Najciekawsze wyszukiwarki zasobów naukowych

by Autor Gościnny
0 komentarz

Isaac Newton napisał – co stało się mottem jednej z wyszukiwarek źródeł naukowych – że był w stanie sięgnąć wzrokiem dalej niż inni, ponieważ stał na ramionach gigantów. Nawet najlepsze badanie naukowe nie zostanie opublikowane, jeśli nie odniesiemy się do aktualnego stanu wiedzy. Poniżej omówię kilka wyszukiwarek i metod szukania źródeł, których używam w badaniach z zakresu nauk technicznych.

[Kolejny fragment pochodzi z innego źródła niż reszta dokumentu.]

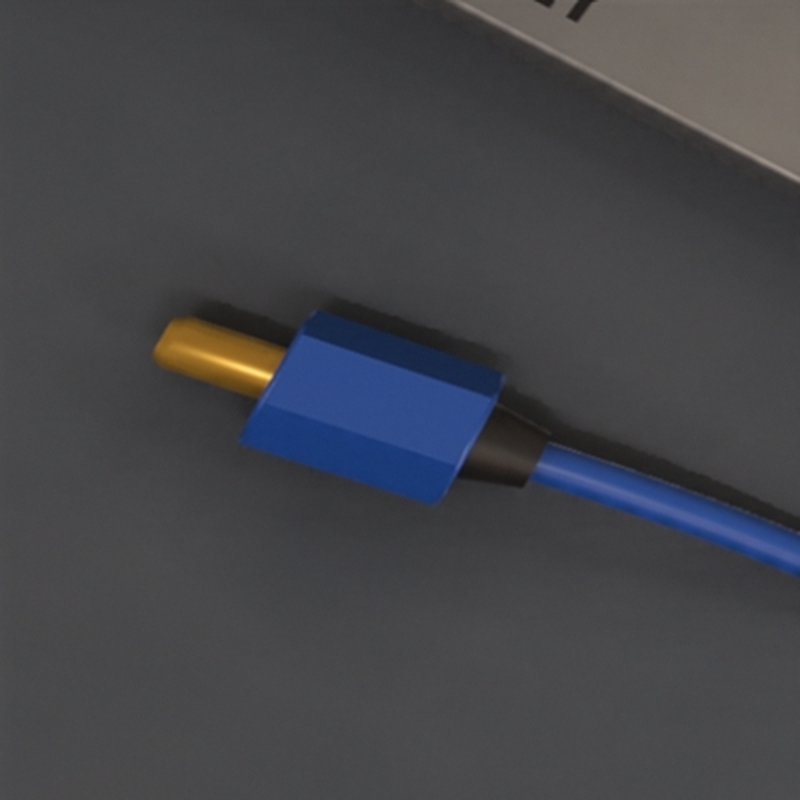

Mając pomysł na nowe badanie naukowe, zwykle zaczynamy pracę od sprawdzenia czy ktoś już nas nie uprzedził. W końcu Isaac Newton powiedział – co stało się mottem jednej z wyszukiwarek – że był w stanie sięgnąć wzrokiem dalej niż inni, ponieważ stał na ramionach gigantów. Oczywiście życie jest życiem i czasem wertujemy literaturę ex-post… Jak by jednak nie było, nawet najlepsze badanie naukowe na pewno nie zostanie opublikowane, jeśli nie odniesiemy się do aktualnego stanu wiedzy. Wyszukiwarki źródeł są więc codziennym narzędziem pracy naukowca. Poniżej omówię zaledwie kilka, jednak dla mnie – czyli w naukach technicznych – są one w zupełności wystarczające.

Google Scholar

Uruchomiona w 2004 r. wyszukiwarka Google Scholar znajdzie nam zdecydowaną większość – powiedziałbym, że 95% – potrzebnych prac. Jeśli znaleziona publikacja pechowo umieszczona jest w bazie, do której akurat nasza jednostka naukowa nie ma dostępu, albo łączymy się z prywatnego adresu IP, Google Scholar pozwoli na znalezienie także innych jej wystąpień w internecie – na przykład na profilach autorów w Research Gate. Jeśli mimo to nadal nie uda się znaleźć wersji dostępnej bezpłatnie, zdecydowanie warto napisać do autora oznaczonego jako korespondencyjny (albo do pierwszego). W obecnym, pełnym bibliometrii, świecie autorzy chętnie dzielą się pracami, oczywiście w nadziei na cytowanie…

Katalogi bibliotek

W magazynach bibliotecznych naszych krajowych instytutów i uczelni (np. http://www.ippt.pan.pl/biblioteka.html) spoczywają ogromne zasoby wiedzy. Kilkudziesięcioletnie artykuły i monografie, napisane w językach o jakich Google Scholar nigdy nie śnił. Żartowaliśmy kiedyś w pracy, że wystarczyłoby wziąć stare panowskie zeszyty naukowe albo radzieckie artykuły, przetłumaczyć i oryginalny full-length research paper gotowy. Coś w tym jest, że wiele wartościowych badań przepada… Bo nie ten czas, nie ta moda, nie ci współautorzy, nie ten język… Jeśli mamy już zbudowaną dzięki GS podstawę bibliografii, warto sięgnąć głębiej i pogrzebać w internetowych wyszukiwarkach katalogów bibliotek. Można też zwrócić się po pomoc do pracowników. Panie bibliotekarki potrafią odnaleźć potrzebną publikację, choćby była w innym mieście, i udostępnić skan na zasadach współpracy międzybibliotecznej.

Nauka Polska

Licząca 25 lat baza naukowa Nauka Polska umożliwia między innymi dostęp do danych bibliograficznych doktoratów i prac habilitacyjnych, których teksty możemy później odszukać we wskazanej bibliotece. Teoretycznie powinna to być baza kompletna, bo istnieje obowiązek wypełniania ankiety SYNABA. W praktyce nie ma sposobu, by świeżo upieczonego doktora zmusić do wypełnienia ankiety, gdyż odbywa się to już po nadaniu stopnia. Niemniej jednak baza ta pozwala w łatwy sposób odnaleźć informacje przynajmniej o części potencjalnie ciekawych prac.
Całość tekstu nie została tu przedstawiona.